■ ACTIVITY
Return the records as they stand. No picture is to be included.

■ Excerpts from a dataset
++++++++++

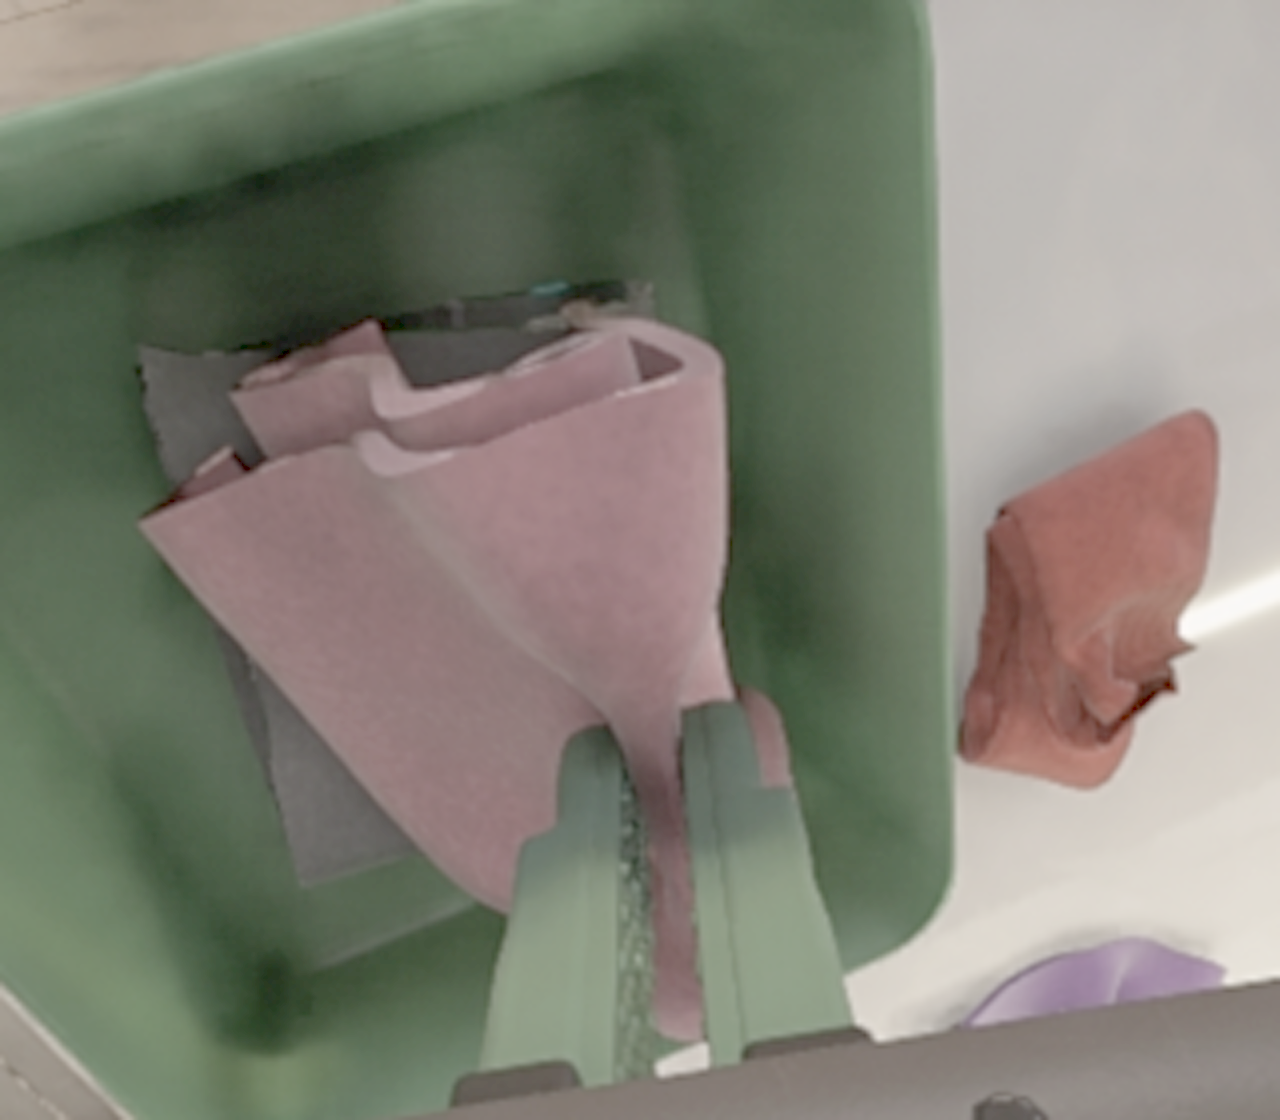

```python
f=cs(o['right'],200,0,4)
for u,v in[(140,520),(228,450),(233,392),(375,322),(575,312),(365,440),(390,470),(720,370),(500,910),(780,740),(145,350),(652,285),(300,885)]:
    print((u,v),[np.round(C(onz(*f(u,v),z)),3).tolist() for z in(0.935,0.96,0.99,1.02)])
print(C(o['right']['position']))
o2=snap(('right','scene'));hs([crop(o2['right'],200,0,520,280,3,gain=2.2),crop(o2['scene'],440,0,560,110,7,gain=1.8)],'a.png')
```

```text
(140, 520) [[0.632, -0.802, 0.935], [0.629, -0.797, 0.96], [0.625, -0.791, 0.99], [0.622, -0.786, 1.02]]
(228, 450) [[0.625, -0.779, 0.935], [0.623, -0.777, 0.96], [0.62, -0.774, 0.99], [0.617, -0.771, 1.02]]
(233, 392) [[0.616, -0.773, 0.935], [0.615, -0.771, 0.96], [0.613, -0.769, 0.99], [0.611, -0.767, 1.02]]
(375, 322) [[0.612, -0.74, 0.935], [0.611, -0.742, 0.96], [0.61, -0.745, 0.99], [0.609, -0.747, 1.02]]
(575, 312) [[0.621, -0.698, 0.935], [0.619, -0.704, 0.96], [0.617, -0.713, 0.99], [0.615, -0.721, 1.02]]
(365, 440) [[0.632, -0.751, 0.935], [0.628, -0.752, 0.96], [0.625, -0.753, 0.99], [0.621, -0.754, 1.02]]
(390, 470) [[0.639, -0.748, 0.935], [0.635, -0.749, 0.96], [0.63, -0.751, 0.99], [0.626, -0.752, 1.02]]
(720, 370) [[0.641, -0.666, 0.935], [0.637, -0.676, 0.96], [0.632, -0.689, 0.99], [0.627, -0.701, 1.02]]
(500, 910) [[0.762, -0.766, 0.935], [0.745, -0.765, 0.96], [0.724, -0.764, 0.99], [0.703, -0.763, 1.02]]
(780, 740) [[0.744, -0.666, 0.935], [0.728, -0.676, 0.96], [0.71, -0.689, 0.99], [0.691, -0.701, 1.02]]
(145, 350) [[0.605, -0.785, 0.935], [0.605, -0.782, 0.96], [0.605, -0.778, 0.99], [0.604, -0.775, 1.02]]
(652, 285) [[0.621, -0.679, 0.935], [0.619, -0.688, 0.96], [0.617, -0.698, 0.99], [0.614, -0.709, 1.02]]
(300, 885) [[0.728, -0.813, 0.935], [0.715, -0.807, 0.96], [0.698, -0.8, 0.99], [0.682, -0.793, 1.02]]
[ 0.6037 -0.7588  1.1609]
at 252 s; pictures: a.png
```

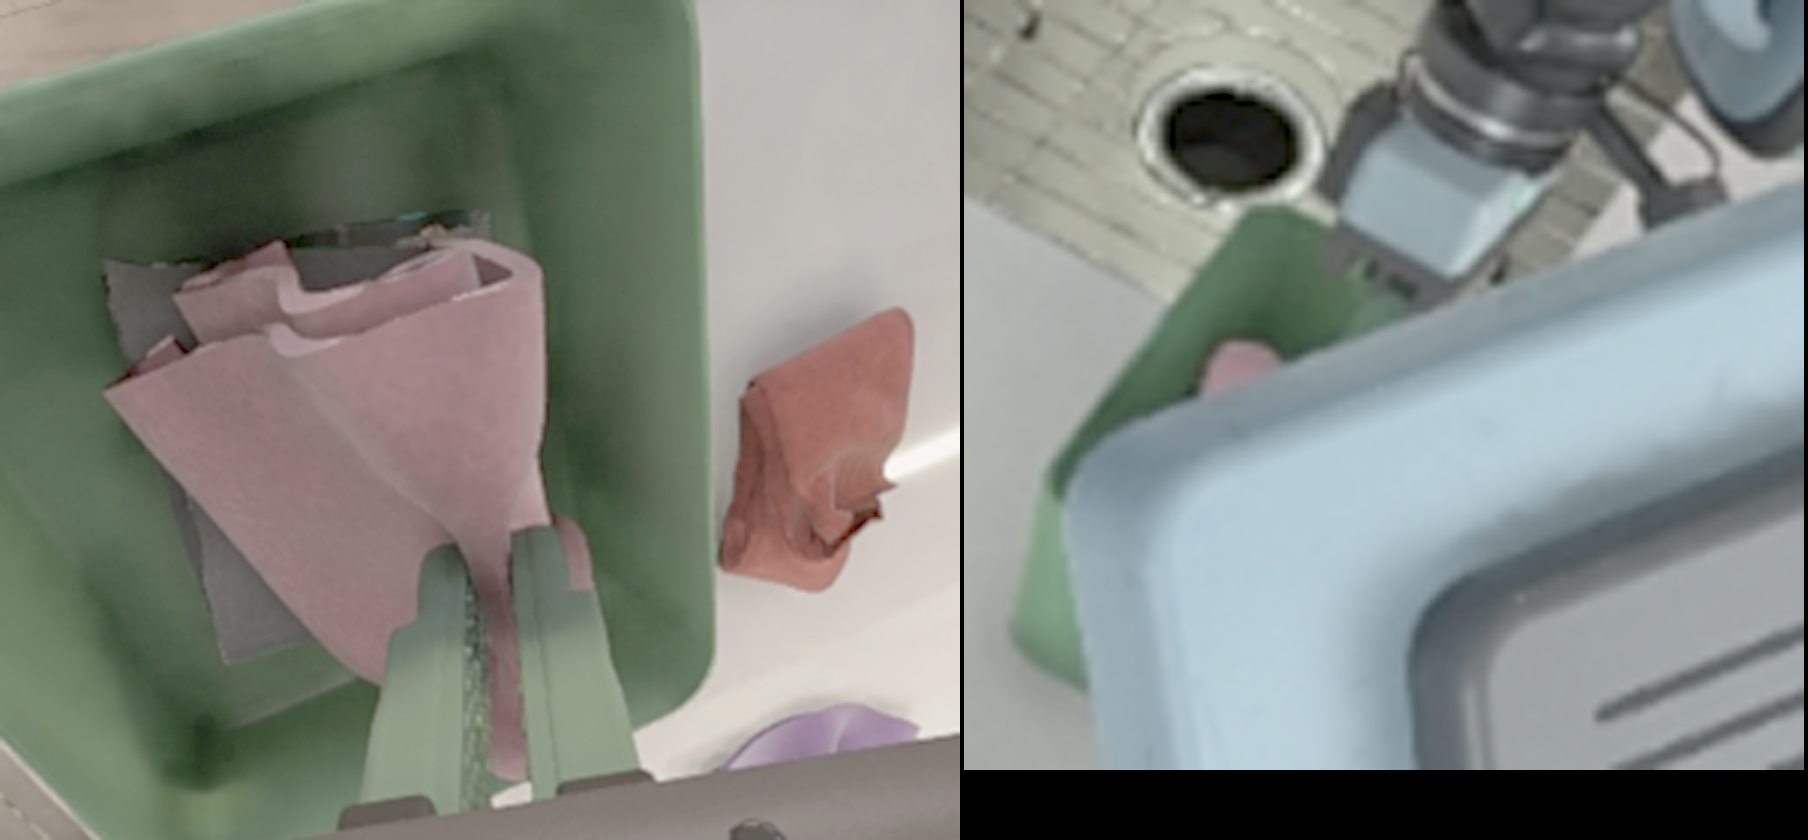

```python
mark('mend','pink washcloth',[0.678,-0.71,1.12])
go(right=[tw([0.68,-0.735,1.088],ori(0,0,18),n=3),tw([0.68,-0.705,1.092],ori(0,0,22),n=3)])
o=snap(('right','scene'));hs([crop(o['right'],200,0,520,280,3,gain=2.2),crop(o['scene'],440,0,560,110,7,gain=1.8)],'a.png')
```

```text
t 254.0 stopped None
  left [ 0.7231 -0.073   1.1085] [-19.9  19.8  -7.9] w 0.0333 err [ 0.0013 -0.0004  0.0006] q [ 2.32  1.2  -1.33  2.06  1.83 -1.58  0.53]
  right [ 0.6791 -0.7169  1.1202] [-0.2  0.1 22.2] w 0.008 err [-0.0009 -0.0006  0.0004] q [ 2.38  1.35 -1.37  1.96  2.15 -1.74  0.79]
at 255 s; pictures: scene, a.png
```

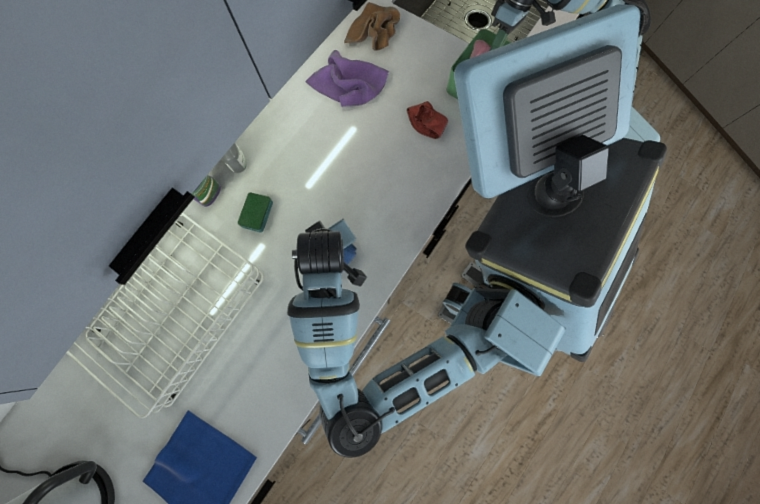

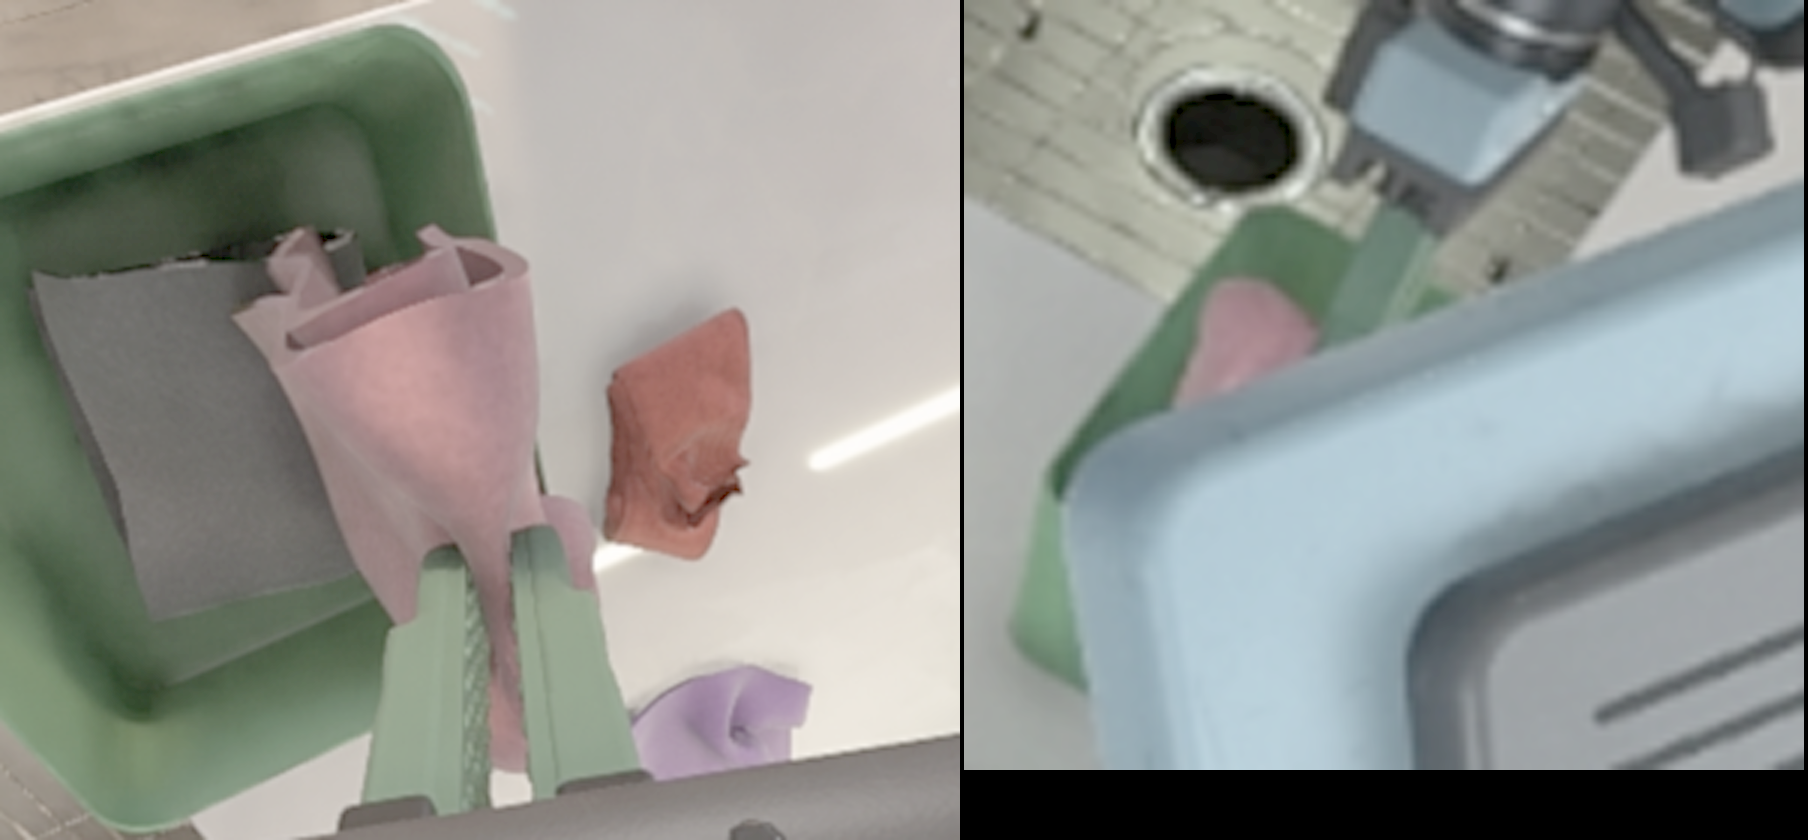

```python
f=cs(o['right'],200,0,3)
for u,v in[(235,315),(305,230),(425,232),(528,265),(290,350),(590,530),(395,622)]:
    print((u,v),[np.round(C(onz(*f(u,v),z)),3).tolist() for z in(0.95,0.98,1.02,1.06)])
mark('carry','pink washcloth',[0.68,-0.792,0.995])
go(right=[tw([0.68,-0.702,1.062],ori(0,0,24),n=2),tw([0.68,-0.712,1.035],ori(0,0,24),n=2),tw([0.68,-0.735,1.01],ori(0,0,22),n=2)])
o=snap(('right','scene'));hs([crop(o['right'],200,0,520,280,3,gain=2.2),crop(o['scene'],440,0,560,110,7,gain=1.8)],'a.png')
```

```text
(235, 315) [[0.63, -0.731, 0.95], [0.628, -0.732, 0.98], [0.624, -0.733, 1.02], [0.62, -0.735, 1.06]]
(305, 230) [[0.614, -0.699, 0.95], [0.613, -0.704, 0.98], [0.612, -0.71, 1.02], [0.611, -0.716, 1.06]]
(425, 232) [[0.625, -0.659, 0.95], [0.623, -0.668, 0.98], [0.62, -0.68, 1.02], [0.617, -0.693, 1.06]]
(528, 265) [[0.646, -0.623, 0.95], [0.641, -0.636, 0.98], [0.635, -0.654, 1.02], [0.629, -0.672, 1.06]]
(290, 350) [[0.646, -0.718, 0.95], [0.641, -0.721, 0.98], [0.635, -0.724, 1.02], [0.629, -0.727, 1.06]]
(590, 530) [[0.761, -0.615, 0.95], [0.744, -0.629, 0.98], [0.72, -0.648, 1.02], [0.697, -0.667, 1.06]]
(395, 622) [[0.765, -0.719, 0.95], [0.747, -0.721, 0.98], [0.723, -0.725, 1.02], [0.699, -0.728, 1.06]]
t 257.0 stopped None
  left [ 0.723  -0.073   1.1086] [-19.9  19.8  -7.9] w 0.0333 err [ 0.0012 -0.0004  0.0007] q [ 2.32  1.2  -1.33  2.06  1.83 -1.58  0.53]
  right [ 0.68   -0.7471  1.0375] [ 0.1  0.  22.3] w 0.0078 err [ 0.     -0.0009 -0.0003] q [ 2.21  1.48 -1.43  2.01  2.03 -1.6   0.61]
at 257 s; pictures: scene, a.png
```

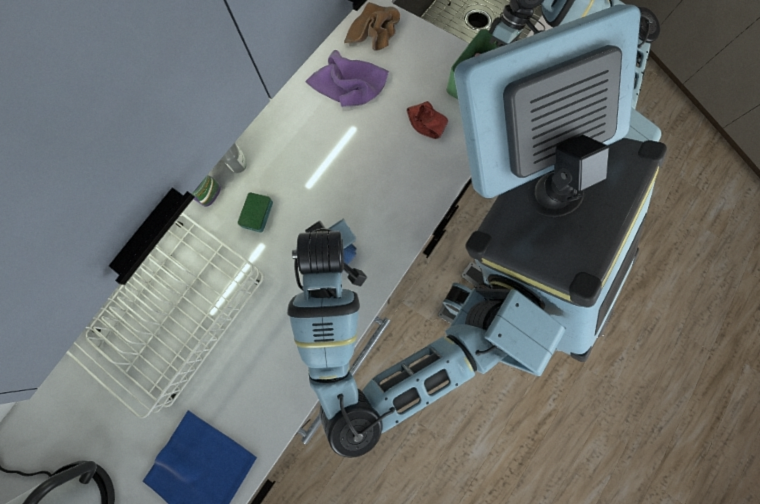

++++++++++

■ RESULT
```python
f=cs(o['right'],200,0,4)
for u,v in[(140,520),(228,450),(233,392),(375,322),(575,312),(365,440),(390,470),(720,370),(500,910),(780,740),(145,350),(652,285),(300,885)]:
    print((u,v),[np.round(C(onz(*f(u,v),z)),3).tolist() for z in(0.935,0.96,0.99,1.02)])
print(C(o['right']['position']))
o2=snap(('right','scene'));hs([crop(o2['right'],200,0,520,280,3,gain=2.2),crop(o2['scene'],440,0,560,110,7,gain=1.8)],'a.png')
```

```text
(140, 520) [[0.632, -0.802, 0.935], [0.629, -0.797, 0.96], [0.625, -0.791, 0.99], [0.622, -0.786, 1.02]]
(228, 450) [[0.625, -0.779, 0.935], [0.623, -0.777, 0.96], [0.62, -0.774, 0.99], [0.617, -0.771, 1.02]]
(233, 392) [[0.616, -0.773, 0.935], [0.615, -0.771, 0.96], [0.613, -0.769, 0.99], [0.611, -0.767, 1.02]]
(375, 322) [[0.612, -0.74, 0.935], [0.611, -0.742, 0.96], [0.61, -0.745, 0.99], [0.609, -0.747, 1.02]]
(575, 312) [[0.621, -0.698, 0.935], [0.619, -0.704, 0.96], [0.617, -0.713, 0.99], [0.615, -0.721, 1.02]]
(365, 440) [[0.632, -0.751, 0.935], [0.628, -0.752, 0.96], [0.625, -0.753, 0.99], [0.621, -0.754, 1.02]]
(390, 470) [[0.639, -0.748, 0.935], [0.635, -0.749, 0.96], [0.63, -0.751, 0.99], [0.626, -0.752, 1.02]]
(720, 370) [[0.641, -0.666, 0.935], [0.637, -0.676, 0.96], [0.632, -0.689, 0.99], [0.627, -0.701, 1.02]]
(500, 910) [[0.762, -0.766, 0.935], [0.745, -0.765, 0.96], [0.724, -0.764, 0.99], [0.703, -0.763, 1.02]]
(780, 740) [[0.744, -0.666, 0.935], [0.728, -0.676, 0.96], [0.71, -0.689, 0.99], [0.691, -0.701, 1.02]]
(145, 350) [[0.605, -0.785, 0.935], [0.605, -0.782, 0.96], [0.605, -0.778, 0.99], [0.604, -0.775, 1.02]]
(652, 285) [[0.621, -0.679, 0.935], [0.619, -0.688, 0.96], [0.617, -0.698, 0.99], [0.614, -0.709, 1.02]]
(300, 885) [[0.728, -0.813, 0.935], [0.715, -0.807, 0.96], [0.698, -0.8, 0.99], [0.682, -0.793, 1.02]]
[ 0.6037 -0.7588  1.1609]
at 252 s; pictures: a.png
```


```python
mark('mend','pink washcloth',[0.678,-0.71,1.12])
go(right=[tw([0.68,-0.735,1.088],ori(0,0,18),n=3),tw([0.68,-0.705,1.092],ori(0,0,22),n=3)])
o=snap(('right','scene'));hs([crop(o['right'],200,0,520,280,3,gain=2.2),crop(o['scene'],440,0,560,110,7,gain=1.8)],'a.png')
```

```text
t 254.0 stopped None
  left [ 0.7231 -0.073   1.1085] [-19.9  19.8  -7.9] w 0.0333 err [ 0.0013 -0.0004  0.0006] q [ 2.32  1.2  -1.33  2.06  1.83 -1.58  0.53]
  right [ 0.6791 -0.7169  1.1202] [-0.2  0.1 22.2] w 0.008 err [-0.0009 -0.0006  0.0004] q [ 2.38  1.35 -1.37  1.96  2.15 -1.74  0.79]
at 255 s; pictures: scene, a.png
```



```python
f=cs(o['right'],200,0,3)
for u,v in[(235,315),(305,230),(425,232),(528,265),(290,350),(590,530),(395,622)]:
    print((u,v),[np.round(C(onz(*f(u,v),z)),3).tolist() for z in(0.95,0.98,1.02,1.06)])
mark('carry','pink washcloth',[0.68,-0.792,0.995])
go(right=[tw([0.68,-0.702,1.062],ori(0,0,24),n=2),tw([0.68,-0.712,1.035],ori(0,0,24),n=2),tw([0.68,-0.735,1.01],ori(0,0,22),n=2)])
o=snap(('right','scene'));hs([crop(o['right'],200,0,520,280,3,gain=2.2),crop(o['scene'],440,0,560,110,7,gain=1.8)],'a.png')
```

```text
(235, 315) [[0.63, -0.731, 0.95], [0.628, -0.732, 0.98], [0.624, -0.733, 1.02], [0.62, -0.735, 1.06]]
(305, 230) [[0.614, -0.699, 0.95], [0.613, -0.704, 0.98], [0.612, -0.71, 1.02], [0.611, -0.716, 1.06]]
(425, 232) [[0.625, -0.659, 0.95], [0.623, -0.668, 0.98], [0.62, -0.68, 1.02], [0.617, -0.693, 1.06]]
(528, 265) [[0.646, -0.623, 0.95], [0.641, -0.636, 0.98], [0.635, -0.654, 1.02], [0.629, -0.672, 1.06]]
(290, 350) [[0.646, -0.718, 0.95], [0.641, -0.721, 0.98], [0.635, -0.724, 1.02], [0.629, -0.727, 1.06]]
(590, 530) [[0.761, -0.615, 0.95], [0.744, -0.629, 0.98], [0.72, -0.648, 1.02], [0.697, -0.667, 1.06]]
(395, 622) [[0.765, -0.719, 0.95], [0.747, -0.721, 0.98], [0.723, -0.725, 1.02], [0.699, -0.728, 1.06]]
t 257.0 stopped None
  left [ 0.723  -0.073   1.1086] [-19.9  19.8  -7.9] w 0.0333 err [ 0.0012 -0.0004  0.0007] q [ 2.32  1.2  -1.33  2.06  1.83 -1.58  0.53]
  right [ 0.68   -0.7471  1.0375] [ 0.1  0.  22.3] w 0.0078 err [ 0.     -0.0009 -0.0003] q [ 2.21  1.48 -1.43  2.01  2.03 -1.6   0.61]
at 257 s; pictures: scene, a.png
```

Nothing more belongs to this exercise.